I read a good interview with Carol Emshwiller here, which reminded me of the interview I did for Fantastic Metropolis in 2002. I’m re-posting it. Since then she has published a collection I Live With You and novels Mr. Boots and The Secret City, and Luis Ortiz put together a book called Emshwiller: Infinity x Two: The Life & Art of Ed & Carol Emshwiller, published by Nonstop Press. PS will be publishing a double-sized collection (in the style of the old Ace doubles); half will be war stories and half other stories.
From Fantastic Metropolis:
Carol Emshwiller was born in Ann Arbor, Michigan in 1921, and began publishing short fiction in 1955. Much of her early fiction appeared in The Magazine of Fantasy & Science Fiction and in Damon Knight’s Orbit anthologies. She won the World Fantasy award in 1991 for her collection, The Start of the End of it All. Other collections include collections Joy in Our Cause (1974) and Verging on the Pertinent (1989). Novels are Carmen Dog (1988), Ledoyt (1995), and Leaping Man Hill (1999). Small Beer press recently published her new novel, The Mount and a new collection, Report to the Men’s Club. Carol lives about half the year in New York City and half in Eastern California, between the Sierra and Inyo Mountains. She was married to the late Ed Emshwiller, science fiction illustrator, painter, and experimental film-maker.

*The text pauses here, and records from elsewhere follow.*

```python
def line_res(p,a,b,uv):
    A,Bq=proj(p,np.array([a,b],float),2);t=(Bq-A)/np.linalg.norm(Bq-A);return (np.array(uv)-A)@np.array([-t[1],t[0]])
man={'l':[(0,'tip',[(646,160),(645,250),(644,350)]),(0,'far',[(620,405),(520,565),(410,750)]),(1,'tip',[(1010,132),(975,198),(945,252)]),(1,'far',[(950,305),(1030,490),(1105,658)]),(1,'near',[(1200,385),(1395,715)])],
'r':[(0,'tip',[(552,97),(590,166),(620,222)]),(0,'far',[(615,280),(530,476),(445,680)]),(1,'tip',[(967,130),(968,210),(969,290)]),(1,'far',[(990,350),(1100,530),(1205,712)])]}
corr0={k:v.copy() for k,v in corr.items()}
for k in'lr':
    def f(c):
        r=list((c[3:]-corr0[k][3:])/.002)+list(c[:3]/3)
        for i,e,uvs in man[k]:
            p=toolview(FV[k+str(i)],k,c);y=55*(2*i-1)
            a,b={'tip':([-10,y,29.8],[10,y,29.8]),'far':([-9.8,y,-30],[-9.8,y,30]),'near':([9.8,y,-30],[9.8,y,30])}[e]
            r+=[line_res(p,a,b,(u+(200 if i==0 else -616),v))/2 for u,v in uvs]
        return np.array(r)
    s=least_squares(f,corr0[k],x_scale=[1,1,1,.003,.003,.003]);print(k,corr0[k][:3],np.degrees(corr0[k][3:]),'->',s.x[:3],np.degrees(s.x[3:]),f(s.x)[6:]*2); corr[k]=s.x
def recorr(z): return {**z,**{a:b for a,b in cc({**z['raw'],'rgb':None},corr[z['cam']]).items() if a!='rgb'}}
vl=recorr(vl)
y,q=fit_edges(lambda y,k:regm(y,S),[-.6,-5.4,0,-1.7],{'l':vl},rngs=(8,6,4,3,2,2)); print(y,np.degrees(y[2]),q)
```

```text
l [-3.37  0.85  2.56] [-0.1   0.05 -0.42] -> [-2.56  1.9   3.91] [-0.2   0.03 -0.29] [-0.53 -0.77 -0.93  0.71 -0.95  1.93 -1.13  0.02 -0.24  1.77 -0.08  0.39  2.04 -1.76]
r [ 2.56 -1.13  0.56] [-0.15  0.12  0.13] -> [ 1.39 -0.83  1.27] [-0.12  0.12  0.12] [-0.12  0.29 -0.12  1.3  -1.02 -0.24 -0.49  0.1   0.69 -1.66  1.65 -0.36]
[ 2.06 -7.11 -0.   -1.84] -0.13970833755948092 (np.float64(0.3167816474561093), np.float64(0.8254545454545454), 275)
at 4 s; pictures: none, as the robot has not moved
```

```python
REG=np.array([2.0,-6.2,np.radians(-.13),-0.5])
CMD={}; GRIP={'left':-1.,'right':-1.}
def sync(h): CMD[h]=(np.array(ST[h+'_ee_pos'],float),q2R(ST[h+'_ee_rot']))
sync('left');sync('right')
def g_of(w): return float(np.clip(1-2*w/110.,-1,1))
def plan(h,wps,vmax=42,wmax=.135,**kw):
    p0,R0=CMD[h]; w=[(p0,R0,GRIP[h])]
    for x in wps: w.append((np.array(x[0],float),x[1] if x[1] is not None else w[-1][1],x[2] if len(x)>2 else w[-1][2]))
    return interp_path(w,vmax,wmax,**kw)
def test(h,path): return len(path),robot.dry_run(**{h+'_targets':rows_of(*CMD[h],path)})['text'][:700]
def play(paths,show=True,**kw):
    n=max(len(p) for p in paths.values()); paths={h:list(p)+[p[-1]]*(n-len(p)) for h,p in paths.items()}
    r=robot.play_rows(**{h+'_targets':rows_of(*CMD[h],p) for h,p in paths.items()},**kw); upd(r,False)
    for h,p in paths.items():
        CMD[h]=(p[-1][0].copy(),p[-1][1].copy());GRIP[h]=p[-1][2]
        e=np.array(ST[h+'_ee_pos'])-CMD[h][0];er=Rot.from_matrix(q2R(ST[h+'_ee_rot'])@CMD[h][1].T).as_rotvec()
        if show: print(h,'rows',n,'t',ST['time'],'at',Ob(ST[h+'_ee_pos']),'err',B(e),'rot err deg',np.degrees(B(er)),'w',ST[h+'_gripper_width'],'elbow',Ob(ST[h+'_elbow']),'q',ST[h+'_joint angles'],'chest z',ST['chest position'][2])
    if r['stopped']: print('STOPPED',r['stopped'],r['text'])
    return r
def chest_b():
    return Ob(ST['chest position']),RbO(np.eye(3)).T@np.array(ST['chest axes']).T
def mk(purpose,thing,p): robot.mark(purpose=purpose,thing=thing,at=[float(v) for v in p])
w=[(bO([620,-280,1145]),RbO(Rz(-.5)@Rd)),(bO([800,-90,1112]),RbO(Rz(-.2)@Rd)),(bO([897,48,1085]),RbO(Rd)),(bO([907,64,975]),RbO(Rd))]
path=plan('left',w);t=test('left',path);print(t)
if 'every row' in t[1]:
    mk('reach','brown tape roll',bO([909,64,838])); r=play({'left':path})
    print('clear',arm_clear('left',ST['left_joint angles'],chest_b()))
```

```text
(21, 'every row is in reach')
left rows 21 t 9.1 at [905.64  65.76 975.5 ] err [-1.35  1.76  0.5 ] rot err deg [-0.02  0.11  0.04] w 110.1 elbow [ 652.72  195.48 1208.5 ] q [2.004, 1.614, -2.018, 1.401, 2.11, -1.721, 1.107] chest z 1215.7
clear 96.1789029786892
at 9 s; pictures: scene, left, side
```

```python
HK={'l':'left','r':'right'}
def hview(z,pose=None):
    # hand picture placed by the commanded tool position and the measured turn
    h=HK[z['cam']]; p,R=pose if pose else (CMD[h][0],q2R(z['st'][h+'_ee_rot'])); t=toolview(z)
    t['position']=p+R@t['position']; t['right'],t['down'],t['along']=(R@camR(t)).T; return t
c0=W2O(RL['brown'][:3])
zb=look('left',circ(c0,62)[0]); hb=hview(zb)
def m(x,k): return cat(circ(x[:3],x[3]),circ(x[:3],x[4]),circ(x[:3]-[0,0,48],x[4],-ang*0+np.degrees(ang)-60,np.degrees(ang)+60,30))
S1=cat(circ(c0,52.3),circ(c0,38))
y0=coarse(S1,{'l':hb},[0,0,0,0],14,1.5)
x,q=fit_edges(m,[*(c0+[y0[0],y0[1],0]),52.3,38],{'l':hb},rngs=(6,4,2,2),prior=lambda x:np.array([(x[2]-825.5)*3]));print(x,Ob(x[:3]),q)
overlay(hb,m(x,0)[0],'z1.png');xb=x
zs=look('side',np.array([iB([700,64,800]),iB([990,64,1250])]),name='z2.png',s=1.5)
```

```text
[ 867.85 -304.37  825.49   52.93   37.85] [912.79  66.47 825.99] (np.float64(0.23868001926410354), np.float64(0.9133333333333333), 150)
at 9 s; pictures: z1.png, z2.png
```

RFW: The Mount is more explicitly science fiction than much of your work. It’s an alien invasion story, though you deal more with relationships than battles. Not at all like the way Hollywood portrays anything with aliens. I’m wondering how the novel took shape. For example, did you have the idea of these aliens using people as horses, and work out some of the historical details later, such as how the situation started, how the aliens got there, etc.?
CE: I had just taken a class in the psychology of prey animals vs. predators.
It was supposed to be about the psychology of horses, but it contrasted all prey with all kinds of predators—about how we are predators riding a prey. I think the first thing I wanted to do with The Mount was to reverse that—to put a prey animal riding a predator. And I thought how interesting it would be if the prey animal had all the acute senses that we don’t have. Then I started, right in the middle, with the first chapter which is in the point of view of one of the hoots. In the beginning I thought it was a short story, but I got so interested (in chapter 2) in Charley’s desire to be a good slave that it just went on. I fell in love with Little Master as much as I fell in love with Charley.
I actually wanted the reader to feel torn about what was best, being looked after or having the hardships of being “free.” I thought, just because I like camping out and hardships and getting along with less, doesn’t mean that everybody would like it or is suited to that life. I still don’t know for sure what I think about that. It’s such a cliché to say and so easy to say, “Of course freedom is best.” Maybe eating regularly and staying warm is just as good.
I never work out the plot or “historical” details except as I go along. I just jump right in. I got the story going and then figured out how the hoots got there, etc., once I was pretty far in and once the characters and scenes were pretty much set.